Similar problems exist in policing, says Giles Herdale, an independent expert on policing tech-enabled VAWG. “Although the internet has been around for over 30 years, this is still seen as an emerging issue by policing rather than a core business,” he says, warning that enforcing nudification laws could prove difficult in practice because law enforcement remains “behind the curve”. Frontline officers often lack the digital skills needed to investigate such offences, he says, while violence against women and girls is systematically deprioritised in favour of “high-status” areas such as counter-terrorism.
He argues for mandatory data-sharing from big tech platforms and specialist teams akin to those tackling child sex abuse material.
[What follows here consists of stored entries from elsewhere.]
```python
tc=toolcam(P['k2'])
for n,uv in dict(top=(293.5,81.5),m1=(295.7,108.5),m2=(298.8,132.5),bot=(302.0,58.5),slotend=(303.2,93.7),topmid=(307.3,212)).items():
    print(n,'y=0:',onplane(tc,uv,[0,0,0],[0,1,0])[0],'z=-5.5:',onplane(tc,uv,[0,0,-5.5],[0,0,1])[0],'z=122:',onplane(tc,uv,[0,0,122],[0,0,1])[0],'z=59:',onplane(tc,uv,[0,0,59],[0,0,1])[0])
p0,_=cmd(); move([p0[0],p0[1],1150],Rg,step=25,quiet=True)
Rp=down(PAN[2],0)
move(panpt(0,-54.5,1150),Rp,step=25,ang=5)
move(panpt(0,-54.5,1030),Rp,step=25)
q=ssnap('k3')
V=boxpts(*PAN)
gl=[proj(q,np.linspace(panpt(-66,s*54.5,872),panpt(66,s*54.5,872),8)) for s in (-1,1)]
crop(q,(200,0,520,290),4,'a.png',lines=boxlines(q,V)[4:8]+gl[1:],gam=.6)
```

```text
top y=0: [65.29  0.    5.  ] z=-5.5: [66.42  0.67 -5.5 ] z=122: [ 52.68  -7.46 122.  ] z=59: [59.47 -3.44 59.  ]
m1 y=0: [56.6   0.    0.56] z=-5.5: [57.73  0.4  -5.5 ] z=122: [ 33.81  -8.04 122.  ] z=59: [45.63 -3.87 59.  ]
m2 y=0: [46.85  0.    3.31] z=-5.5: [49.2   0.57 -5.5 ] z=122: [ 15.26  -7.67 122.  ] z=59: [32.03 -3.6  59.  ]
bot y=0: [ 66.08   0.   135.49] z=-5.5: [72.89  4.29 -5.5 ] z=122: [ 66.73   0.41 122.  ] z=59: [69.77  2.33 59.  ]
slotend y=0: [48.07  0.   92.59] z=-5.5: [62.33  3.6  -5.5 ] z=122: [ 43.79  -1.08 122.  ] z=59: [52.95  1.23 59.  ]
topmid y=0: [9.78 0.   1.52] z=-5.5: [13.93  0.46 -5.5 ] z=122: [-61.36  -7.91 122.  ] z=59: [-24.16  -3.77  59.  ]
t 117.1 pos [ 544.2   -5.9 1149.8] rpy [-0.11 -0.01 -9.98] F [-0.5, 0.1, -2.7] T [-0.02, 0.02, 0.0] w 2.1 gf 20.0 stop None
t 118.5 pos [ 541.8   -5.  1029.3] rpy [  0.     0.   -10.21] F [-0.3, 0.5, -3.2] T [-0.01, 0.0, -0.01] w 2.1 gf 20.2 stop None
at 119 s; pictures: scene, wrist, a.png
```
Deputy Assistant Commissioner Helen Millichap, director of the National Centre of Violence Against Women and Girls and Public Protection, said: “Policing is committed to reducing the prevalence of violence against women and girls, in all its forms, and welcomes any measures that seek to strengthen a wider-system response that keeps people safe.
“However, we cannot prevent the scale of this offending through policing activity alone. Measures that eliminate the risks of the harmful use of technology at source must be prioritised and we will continue to work with others with that collective intent.”